Thursday, July 14, 2005

Then & now

Monday was THE day.
The day that I met our new believer to do a 24-hr follow up with her.
Along with me, or rather, I tagged along with Nelson and Eugene.
It was a session that TILL NOW, still remains vivid in my mind.

It has been a long time that I actually did a "hands-on" with a new believer.
When I made my way to Kovan from Pasir Ris, there I was sitting upper deck in bus 81 thinking how will the session later be like, what should I share, how will she react, will she change her mind, etc...
I decided that the best way to assure her salvation was to share my own testimony.
So then, I prepared what I want to share and I shared.

After sharing, went home feeling all so perked up!
It's amazing how personal testimony can perk a person up.
I guess... it's really about how thankful we can be...
As we share our life testimony, we are recalling God's goodness in our lives.
When I went home, I continue to recall His goodness in MY life.

Ironically, memories starts to fill my mind..
I start to walk my memory lane thinking about my own life.
And I noticed that in my life, there are MANY turning points... BUT there is 3 major ones.

1st - 14 yrs old
I gave my life to Christ for the VERY first time ever since I attended Sunday School days at age 5.
I spent 12 years in a Methodist church till I was asked by my tuition teacher to try out her charismatic church. I visited when I was 13yrs old and at 14, I gave my life. Perhaps it was the different style of the church. The music, the worship, etc... captivated young little me.
I started to serve fervantly...
But maybe I was too young, I got disappointed easily too...

Then, I started to seek for love in all the wrong places, I fell into not-so-good company and I fell into a bad relationship.
Feeling ashamed, I decided to give God a break thinking that perhaps, God wasn't too pleased with me.

I left church at 17yrs old. 18yrs got into yet another r/s which I thought "Hey..this one can marry!"

Life after 20 was quite a havoc one.
Partying was THE thing for me.
Every week, ladies nights, saturday nights, never fail to attract my friend and me to go and have fun.
Mind you: It wasn't to know guys. We were just happy dancing together. Haha!! Yeah! 2 crazy gals with boyfriends overseas mah...

R/s ended when I was 23yrs old.
Life was devastating.
No doubt, I thought that it's easier to end it all.
But the stronger part of me WANTS to survive.
Heee.. and so, I survive...
But I was VERY lost.
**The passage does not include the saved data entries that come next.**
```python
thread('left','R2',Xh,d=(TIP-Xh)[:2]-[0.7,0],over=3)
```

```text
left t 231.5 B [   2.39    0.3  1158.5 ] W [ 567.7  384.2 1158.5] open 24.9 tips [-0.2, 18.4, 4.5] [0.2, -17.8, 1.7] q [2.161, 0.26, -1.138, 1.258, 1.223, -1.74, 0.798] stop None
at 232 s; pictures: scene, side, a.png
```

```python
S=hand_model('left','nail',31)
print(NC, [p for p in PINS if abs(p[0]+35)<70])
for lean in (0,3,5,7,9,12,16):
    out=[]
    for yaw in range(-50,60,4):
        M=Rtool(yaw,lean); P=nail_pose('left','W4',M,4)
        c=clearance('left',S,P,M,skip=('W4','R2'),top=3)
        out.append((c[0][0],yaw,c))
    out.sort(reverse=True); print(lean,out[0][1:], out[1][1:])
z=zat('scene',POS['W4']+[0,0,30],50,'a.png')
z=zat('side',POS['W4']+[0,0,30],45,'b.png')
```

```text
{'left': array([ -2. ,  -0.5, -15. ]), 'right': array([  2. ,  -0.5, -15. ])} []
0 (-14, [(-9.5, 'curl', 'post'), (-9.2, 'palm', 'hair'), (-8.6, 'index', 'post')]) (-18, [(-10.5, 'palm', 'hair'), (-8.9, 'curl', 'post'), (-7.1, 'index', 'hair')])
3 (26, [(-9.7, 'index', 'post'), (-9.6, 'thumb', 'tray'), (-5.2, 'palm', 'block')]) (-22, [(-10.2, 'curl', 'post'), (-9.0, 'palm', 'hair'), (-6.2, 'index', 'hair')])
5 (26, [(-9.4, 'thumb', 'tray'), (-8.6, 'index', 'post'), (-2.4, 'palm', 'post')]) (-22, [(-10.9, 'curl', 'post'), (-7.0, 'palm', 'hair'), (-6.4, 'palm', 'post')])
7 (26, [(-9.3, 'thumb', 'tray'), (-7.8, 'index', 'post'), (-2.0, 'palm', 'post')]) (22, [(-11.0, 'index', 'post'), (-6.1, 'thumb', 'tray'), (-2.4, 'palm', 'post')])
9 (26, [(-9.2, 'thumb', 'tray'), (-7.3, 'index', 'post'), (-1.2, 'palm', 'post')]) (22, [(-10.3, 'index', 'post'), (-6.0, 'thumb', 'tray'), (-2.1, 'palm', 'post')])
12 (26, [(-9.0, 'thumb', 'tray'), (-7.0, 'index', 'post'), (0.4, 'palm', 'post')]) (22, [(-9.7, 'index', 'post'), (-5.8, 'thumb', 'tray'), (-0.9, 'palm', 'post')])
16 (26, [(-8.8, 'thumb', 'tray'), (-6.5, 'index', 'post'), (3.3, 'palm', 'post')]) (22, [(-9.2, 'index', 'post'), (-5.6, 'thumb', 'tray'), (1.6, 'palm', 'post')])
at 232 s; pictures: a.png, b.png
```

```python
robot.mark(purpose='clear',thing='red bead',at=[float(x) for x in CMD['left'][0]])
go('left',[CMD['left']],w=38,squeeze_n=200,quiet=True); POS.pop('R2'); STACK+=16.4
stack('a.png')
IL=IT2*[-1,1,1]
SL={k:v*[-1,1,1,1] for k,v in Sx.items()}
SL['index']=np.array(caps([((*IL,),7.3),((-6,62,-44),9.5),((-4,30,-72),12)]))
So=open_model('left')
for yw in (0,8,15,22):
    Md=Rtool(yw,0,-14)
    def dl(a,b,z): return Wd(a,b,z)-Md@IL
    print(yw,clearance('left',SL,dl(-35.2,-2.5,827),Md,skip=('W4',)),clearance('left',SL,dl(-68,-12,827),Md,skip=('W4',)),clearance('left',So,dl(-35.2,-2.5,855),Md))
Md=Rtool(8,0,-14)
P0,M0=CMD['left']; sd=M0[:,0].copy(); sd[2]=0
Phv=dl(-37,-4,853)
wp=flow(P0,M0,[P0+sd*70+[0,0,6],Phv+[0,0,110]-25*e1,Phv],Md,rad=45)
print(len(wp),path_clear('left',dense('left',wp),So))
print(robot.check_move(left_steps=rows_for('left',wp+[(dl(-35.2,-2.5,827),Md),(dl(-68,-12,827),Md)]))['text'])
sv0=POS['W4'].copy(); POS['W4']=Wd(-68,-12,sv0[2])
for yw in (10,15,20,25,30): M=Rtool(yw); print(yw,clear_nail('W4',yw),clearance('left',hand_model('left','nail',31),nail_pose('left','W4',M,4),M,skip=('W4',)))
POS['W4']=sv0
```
I was seeking directions.
I was seeking for a hope.

2nd - 19/08/01
At 24 yrs old (not the above date), I made a decision...
That if I want to find hope, I better look for it.
I decided, GO OVERSEAS!
Haha!!!! What an escapist I was!

Anyway, I left Singapore happily and went Brisbane.

I think God has funny ways of bringing His people back to Him.
For me, He has to bring me to Brisbane.
One Saturday night, after many days of crying, I remembered that God said in Jer 29:11 that He has plans for me. He has plans TO prosper me.
I picked up the phone and called a schoolmate cause I remember he asked me if I was a believer as I was wearing my cross.

Amazingly, the Hope Brisbane was just a 15mins walk, 5mins drive away.
I went.
The first sermon Ps Wilson spoke was forgiveness.
Then, I realised I was holding on to SO much bitterness and so much unforgiveness on myself.
That was when God slowly entered into my life again.

I remembered that I told God "God, help me to let go. I want your love in my life again."
My life took a change...
By and by, I noticed that I want to know more about God again.
Coincidentally, while I was packing my luggage, I packed my bible in as well.
God DOES has a plan for me!

The more I want to know God, the more I grew to love Him.
On 19/08/01, I rededicated my life to Him again.

Never looked back.
Never regretted.

3rd - 05/06/04
Church camp last year changed my life again.
Before the camp, I was in despair or rather, I stupidly placed myself in situations which allows depression to seep into my life.
But last year's camp helped me see His love in my life.
After going so many rounds, I CAN'T deny His existance in my life.
How can I deny it after what He has showered on me?

What I learned you ask?
I learned that God really has plans for us.
Life as a Christian is really like what Apostle Paul says "A race".
A race.
In a long distance race, many will fall away due to tiredness or even due to lack of trust that there is an ending point.
Keep the faith.
Hold it strong.
Stop thinking with our logical minds.
Put faith instead.

God is a God of wonders and He works in ways that we can't fathom.
As I look back at my life, I begin to see that God is indeed my Alpha and Omega, the beginning and the end.
He's behind me, He's before me.
He's ever my Lord.

=)
Just sharing.

2 comments:

Tiger said...

Luke 15:11-31 The Parable of the Lost Son.

32: "....we had to celebrate and be glad, because this sister of ours was dead and is alive again; she was lost and is found."

Welcome back... :)

sandra lim said...

*smile* Thanks Tiger...
That's a very strong encouragement to me.